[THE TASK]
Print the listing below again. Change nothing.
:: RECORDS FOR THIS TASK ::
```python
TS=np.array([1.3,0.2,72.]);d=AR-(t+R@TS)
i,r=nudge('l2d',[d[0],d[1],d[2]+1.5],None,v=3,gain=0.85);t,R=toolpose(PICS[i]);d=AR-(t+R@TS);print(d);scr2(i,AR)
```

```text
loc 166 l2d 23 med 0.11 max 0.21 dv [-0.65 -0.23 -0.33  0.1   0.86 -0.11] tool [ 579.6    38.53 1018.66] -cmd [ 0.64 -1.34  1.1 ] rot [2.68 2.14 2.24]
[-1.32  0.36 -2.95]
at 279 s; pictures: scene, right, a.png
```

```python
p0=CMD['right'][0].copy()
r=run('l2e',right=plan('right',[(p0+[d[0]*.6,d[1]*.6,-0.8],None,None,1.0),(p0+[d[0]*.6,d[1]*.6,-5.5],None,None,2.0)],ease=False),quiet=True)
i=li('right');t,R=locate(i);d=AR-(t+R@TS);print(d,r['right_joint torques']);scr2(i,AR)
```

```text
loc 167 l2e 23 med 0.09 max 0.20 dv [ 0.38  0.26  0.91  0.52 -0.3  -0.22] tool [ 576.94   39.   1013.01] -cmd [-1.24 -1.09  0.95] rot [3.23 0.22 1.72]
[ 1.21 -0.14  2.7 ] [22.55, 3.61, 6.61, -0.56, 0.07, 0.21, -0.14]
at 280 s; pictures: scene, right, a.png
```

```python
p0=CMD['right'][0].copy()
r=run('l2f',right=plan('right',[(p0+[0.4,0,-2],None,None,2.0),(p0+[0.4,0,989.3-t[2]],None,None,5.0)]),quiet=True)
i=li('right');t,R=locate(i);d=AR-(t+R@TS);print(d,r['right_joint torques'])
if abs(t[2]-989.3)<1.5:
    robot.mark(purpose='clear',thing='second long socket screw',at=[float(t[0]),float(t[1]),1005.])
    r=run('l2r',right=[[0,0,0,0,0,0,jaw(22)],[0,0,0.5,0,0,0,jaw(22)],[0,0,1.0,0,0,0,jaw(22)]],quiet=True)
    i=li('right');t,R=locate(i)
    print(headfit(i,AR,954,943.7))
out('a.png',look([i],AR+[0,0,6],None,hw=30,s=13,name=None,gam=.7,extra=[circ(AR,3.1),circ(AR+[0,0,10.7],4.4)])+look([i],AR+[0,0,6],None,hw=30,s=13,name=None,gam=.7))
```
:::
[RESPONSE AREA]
```python
TS=np.array([1.3,0.2,72.]);d=AR-(t+R@TS)
i,r=nudge('l2d',[d[0],d[1],d[2]+1.5],None,v=3,gain=0.85);t,R=toolpose(PICS[i]);d=AR-(t+R@TS);print(d);scr2(i,AR)
```

```text
loc 166 l2d 23 med 0.11 max 0.21 dv [-0.65 -0.23 -0.33  0.1   0.86 -0.11] tool [ 579.6    38.53 1018.66] -cmd [ 0.64 -1.34  1.1 ] rot [2.68 2.14 2.24]
[-1.32  0.36 -2.95]
at 279 s; pictures: scene, right, a.png
```

```python
p0=CMD['right'][0].copy()
r=run('l2e',right=plan('right',[(p0+[d[0]*.6,d[1]*.6,-0.8],None,None,1.0),(p0+[d[0]*.6,d[1]*.6,-5.5],None,None,2.0)],ease=False),quiet=True)
i=li('right');t,R=locate(i);d=AR-(t+R@TS);print(d,r['right_joint torques']);scr2(i,AR)
```

```text
loc 167 l2e 23 med 0.09 max 0.20 dv [ 0.38  0.26  0.91  0.52 -0.3  -0.22] tool [ 576.94   39.   1013.01] -cmd [-1.24 -1.09  0.95] rot [3.23 0.22 1.72]
[ 1.21 -0.14  2.7 ] [22.55, 3.61, 6.61, -0.56, 0.07, 0.21, -0.14]
at 280 s; pictures: scene, right, a.png
```

```python
p0=CMD['right'][0].copy()
r=run('l2f',right=plan('right',[(p0+[0.4,0,-2],None,None,2.0),(p0+[0.4,0,989.3-t[2]],None,None,5.0)]),quiet=True)
i=li('right');t,R=locate(i);d=AR-(t+R@TS);print(d,r['right_joint torques'])
if abs(t[2]-989.3)<1.5:
    robot.mark(purpose='clear',thing='second long socket screw',at=[float(t[0]),float(t[1]),1005.])
    r=run('l2r',right=[[0,0,0,0,0,0,jaw(22)],[0,0,0.5,0,0,0,jaw(22)],[0,0,1.0,0,0,0,jaw(22)]],quiet=True)
    i=li('right');t,R=locate(i)
    print(headfit(i,AR,954,943.7))
out('a.png',look([i],AR+[0,0,6],None,hw=30,s=13,name=None,gam=.7,extra=[circ(AR,3.1),circ(AR+[0,0,10.7],4.4)])+look([i],AR+[0,0,6],None,hw=30,s=13,name=None,gam=.7))
```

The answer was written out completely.